O professor Walsh diz que esta não é a primeira vez que a IA tem sido fundamental na criação de novas invenções. Na área de desenvolvimento de medicamentos, um novo antibiótico foi criado em 2019 - Halicin - que usou aprendizado profundo para encontrar um composto químico eficaz contra cepas de bactérias resistentes a medicamentos.
"A halicina foi originalmente destinada a tratar diabetes, mas sua eficácia como antibiótico só foi descoberta pela IA que foi direcionada para examinar um vasto catálogo de medicamentos que poderiam ser reaproveitados como antibióticos. Portanto, há uma mistura de humanos e máquinas chegando a essa descoberta. "
O professor Walsh diz que no caso do DABUS, não está totalmente claro se o sistema é realmente responsável pelas invenções, já que o Dr. Thaler forneceu parâmetros para trabalhar.
"Há muito envolvimento do Dr. Thaler nessas invenções, primeiro na criação do problema, depois na busca pela solução do problema e depois na interpretação do resultado", diz o Prof.

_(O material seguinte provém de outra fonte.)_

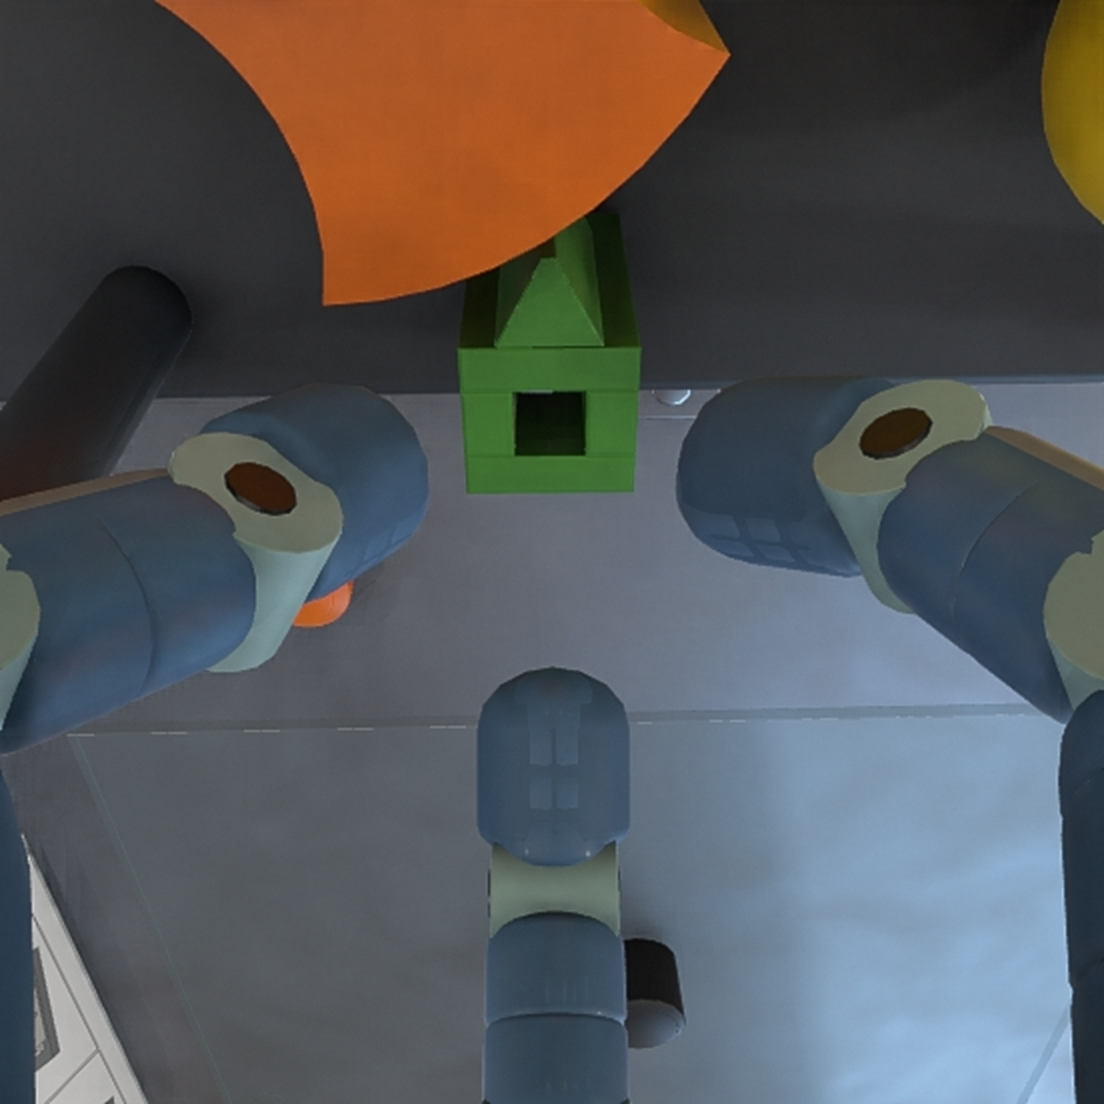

Walsh.
"Mas é certamente o caso que, sem o sistema, você não teria inventado as invenções."
Mudar as leis De qualquer forma, ambos os autores argumentam que os órgãos governamentais em todo o mundo precisarão modernizar as estruturas legais que determinam se os sistemas de IA podem ou não receber proteção de PI. Eles recomendam a introdução de uma nova forma "sui generis" de lei de PI - que eles apelidaram de "AI-IP" - que seria especificamente adaptada às circunstâncias da inventividade gerada pela IA. Isso, eles argumentam, seria mais eficaz do que tentar adaptar e calçar a inventividade da IA nas leis de patentes existentes.

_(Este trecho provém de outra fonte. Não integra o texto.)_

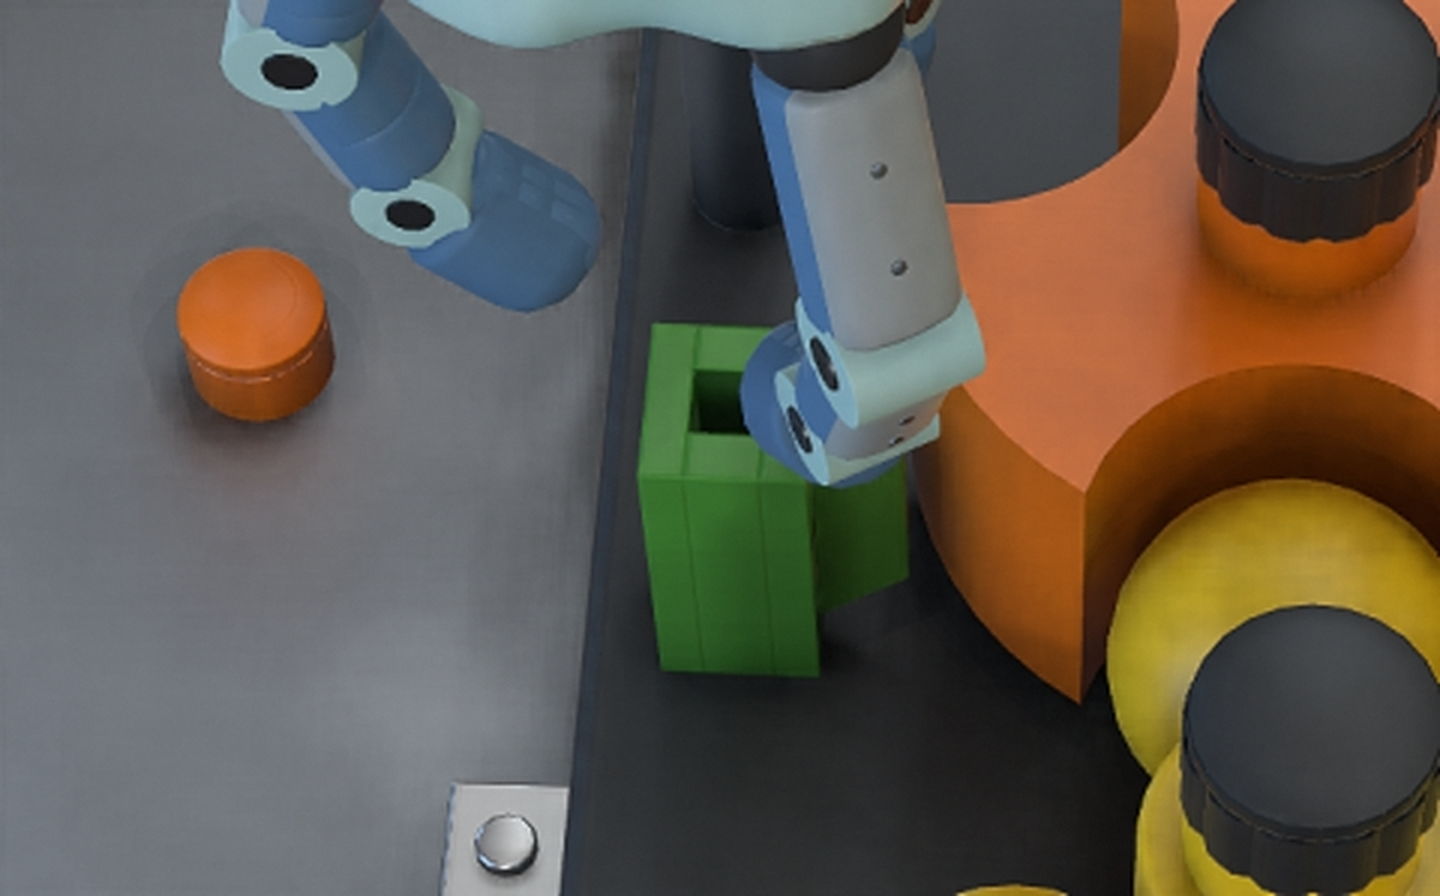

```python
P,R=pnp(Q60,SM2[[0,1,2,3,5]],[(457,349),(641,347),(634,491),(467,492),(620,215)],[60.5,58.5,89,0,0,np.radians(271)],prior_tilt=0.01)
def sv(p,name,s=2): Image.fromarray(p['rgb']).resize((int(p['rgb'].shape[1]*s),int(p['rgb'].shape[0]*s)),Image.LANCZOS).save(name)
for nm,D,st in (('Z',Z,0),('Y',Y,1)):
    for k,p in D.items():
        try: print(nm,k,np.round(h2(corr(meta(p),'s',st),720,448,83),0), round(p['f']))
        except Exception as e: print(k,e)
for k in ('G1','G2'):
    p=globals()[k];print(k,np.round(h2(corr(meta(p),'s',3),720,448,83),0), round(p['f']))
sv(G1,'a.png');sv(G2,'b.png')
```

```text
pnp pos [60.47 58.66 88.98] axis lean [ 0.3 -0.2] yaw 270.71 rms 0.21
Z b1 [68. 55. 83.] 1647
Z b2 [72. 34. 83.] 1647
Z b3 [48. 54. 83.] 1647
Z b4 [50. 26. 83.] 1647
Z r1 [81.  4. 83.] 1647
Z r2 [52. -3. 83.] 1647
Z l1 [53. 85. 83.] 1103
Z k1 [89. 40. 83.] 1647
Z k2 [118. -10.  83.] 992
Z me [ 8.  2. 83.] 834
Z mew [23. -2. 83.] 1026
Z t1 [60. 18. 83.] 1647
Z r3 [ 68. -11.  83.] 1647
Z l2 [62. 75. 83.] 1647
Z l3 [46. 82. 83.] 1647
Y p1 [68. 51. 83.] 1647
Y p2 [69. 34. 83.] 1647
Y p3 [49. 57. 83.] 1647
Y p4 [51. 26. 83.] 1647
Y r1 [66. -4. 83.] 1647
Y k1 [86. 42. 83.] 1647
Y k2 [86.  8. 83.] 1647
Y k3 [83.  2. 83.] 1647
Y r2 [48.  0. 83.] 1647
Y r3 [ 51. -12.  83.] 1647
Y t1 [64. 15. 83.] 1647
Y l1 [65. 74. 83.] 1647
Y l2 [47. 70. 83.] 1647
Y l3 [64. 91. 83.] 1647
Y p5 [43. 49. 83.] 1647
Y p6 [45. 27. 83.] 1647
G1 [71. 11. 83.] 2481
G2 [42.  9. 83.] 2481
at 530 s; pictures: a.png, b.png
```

Olhando para o futuro, depois de examinar as questões legais em torno da IA e da lei de patentes, os autores estão atualmente trabalhando para responder à questão técnica de como a IA será inventada no futuro.
O Dr. Thaler solicitou "autorização especial para apelar" do caso relativo ao DABUS ao Supremo Tribunal da Austrália. Resta saber se o Superior Tribunal de Justiça concordará em ouvi-lo. Enquanto isso, o caso continua sendo travado em várias outras jurisdições ao redor do mundo.